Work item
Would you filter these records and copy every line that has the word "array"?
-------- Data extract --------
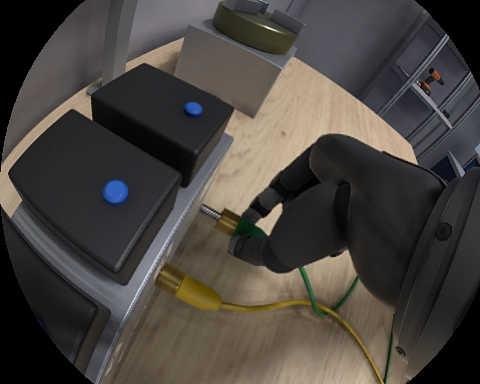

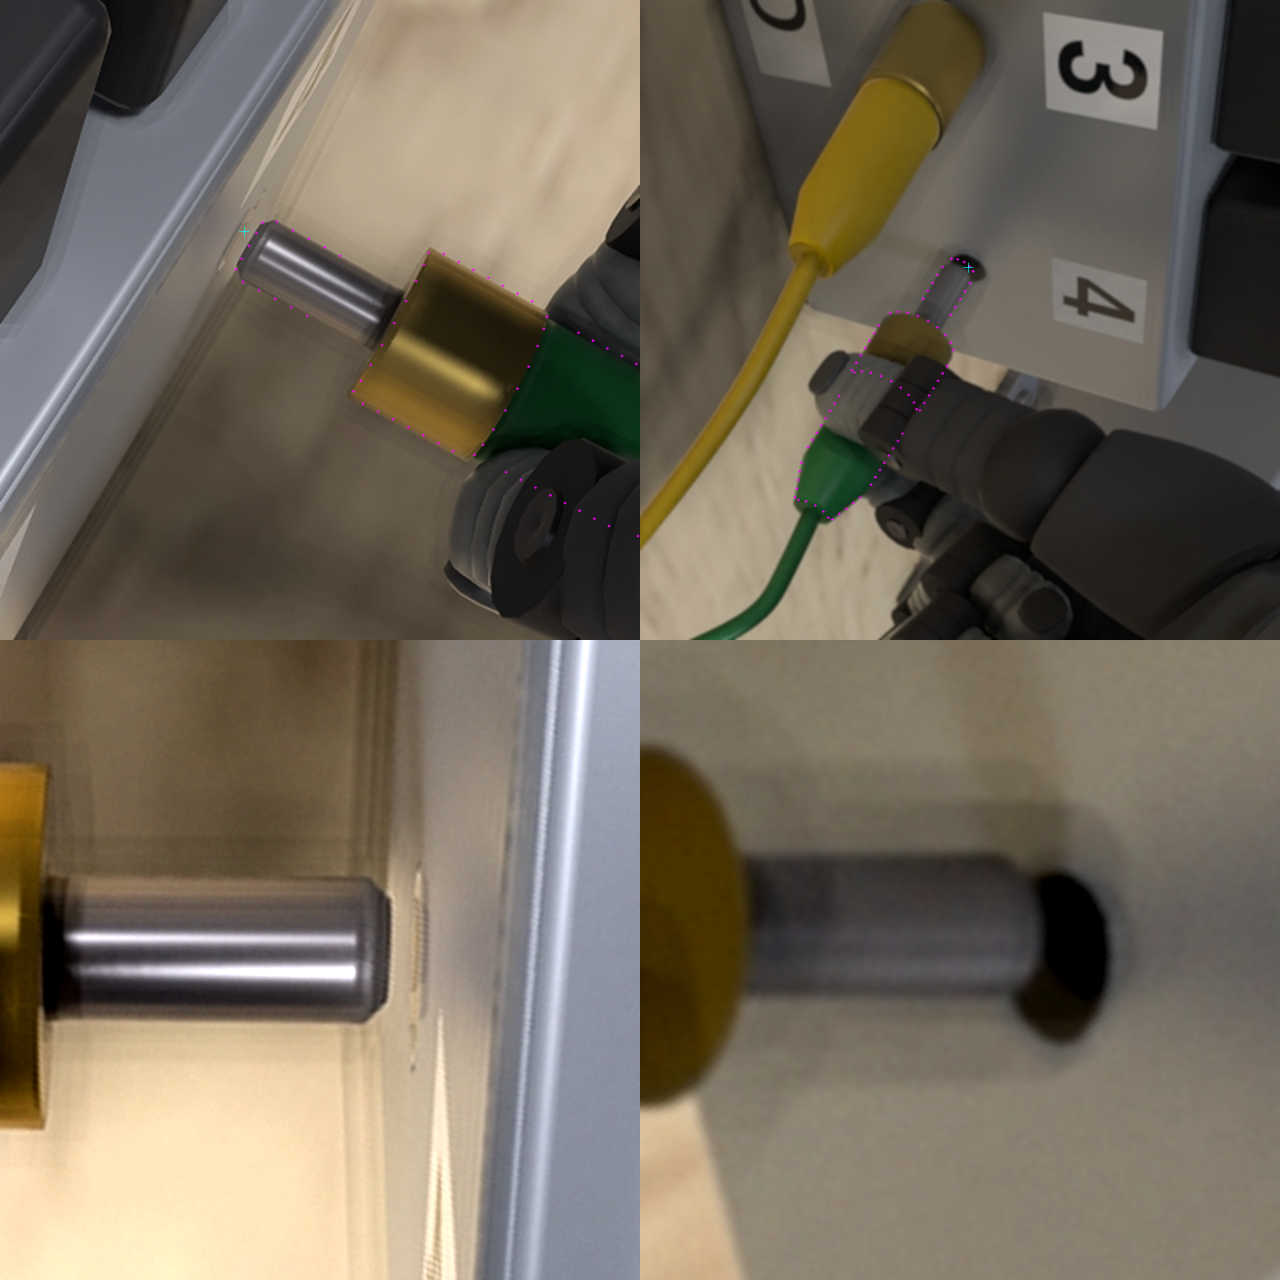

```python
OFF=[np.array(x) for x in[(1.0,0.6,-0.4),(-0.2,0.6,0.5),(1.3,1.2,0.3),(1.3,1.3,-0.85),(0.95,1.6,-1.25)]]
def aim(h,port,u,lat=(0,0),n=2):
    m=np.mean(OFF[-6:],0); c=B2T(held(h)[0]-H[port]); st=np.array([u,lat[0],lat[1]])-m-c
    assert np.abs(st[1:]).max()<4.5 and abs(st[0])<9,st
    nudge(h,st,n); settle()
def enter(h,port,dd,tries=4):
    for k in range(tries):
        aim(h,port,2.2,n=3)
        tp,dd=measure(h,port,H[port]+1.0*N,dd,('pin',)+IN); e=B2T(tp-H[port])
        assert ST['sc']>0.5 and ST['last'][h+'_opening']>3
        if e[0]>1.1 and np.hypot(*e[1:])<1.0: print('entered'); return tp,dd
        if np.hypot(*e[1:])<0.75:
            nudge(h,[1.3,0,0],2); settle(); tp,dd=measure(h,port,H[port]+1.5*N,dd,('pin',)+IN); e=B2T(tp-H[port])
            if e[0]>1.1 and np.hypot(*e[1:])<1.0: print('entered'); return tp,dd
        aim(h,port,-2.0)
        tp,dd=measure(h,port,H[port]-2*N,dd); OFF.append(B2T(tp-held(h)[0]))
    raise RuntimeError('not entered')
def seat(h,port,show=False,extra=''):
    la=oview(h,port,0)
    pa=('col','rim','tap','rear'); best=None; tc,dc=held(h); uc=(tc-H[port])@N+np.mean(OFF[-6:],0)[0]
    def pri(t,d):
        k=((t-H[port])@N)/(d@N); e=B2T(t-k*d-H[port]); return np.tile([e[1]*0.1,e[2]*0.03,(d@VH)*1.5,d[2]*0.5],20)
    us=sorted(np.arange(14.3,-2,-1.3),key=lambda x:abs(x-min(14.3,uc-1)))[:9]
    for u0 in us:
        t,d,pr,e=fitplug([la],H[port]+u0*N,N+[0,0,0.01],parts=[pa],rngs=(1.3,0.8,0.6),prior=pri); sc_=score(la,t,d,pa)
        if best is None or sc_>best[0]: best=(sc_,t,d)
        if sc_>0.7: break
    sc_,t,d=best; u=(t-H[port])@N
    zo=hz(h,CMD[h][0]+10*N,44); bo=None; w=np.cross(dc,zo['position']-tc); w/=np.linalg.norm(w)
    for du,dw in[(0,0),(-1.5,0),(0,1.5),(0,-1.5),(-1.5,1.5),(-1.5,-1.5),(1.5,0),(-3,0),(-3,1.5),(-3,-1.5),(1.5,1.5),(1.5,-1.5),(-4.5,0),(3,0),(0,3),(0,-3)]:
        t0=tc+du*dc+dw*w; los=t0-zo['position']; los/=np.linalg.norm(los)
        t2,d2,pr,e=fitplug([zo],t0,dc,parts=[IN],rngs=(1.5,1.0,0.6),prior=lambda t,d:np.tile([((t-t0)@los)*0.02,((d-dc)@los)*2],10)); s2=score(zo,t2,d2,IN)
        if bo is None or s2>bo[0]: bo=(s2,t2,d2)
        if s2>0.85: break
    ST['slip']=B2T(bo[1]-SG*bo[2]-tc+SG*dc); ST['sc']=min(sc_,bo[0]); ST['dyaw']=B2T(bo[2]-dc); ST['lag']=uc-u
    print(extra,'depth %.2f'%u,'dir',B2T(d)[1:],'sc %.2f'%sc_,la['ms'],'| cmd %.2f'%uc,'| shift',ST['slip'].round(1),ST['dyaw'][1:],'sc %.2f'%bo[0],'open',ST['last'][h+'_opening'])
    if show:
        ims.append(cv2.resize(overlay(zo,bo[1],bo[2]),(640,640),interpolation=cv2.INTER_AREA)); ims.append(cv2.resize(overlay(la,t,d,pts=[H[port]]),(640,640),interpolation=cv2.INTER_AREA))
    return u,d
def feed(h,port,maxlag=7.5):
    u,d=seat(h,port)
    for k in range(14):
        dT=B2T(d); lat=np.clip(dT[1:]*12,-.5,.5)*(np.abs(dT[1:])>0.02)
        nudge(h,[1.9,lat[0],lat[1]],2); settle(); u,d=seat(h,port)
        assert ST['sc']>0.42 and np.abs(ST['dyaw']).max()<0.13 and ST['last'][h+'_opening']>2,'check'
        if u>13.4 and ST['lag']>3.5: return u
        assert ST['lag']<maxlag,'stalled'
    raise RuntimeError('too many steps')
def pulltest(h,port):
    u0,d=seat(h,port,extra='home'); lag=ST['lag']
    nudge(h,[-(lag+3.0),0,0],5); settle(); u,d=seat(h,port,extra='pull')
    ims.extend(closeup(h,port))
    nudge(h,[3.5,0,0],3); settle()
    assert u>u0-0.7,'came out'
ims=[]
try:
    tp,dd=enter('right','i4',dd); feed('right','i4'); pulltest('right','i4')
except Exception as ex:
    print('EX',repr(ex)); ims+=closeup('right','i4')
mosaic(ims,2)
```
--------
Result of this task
OFF=[np.array(x) for x in[(1.0,0.6,-0.4),(-0.2,0.6,0.5),(1.3,1.2,0.3),(1.3,1.3,-0.85),(0.95,1.6,-1.25)]]
    m=np.mean(OFF[-6:],0); c=B2T(held(h)[0]-H[port]); st=np.array([u,lat[0],lat[1]])-m-c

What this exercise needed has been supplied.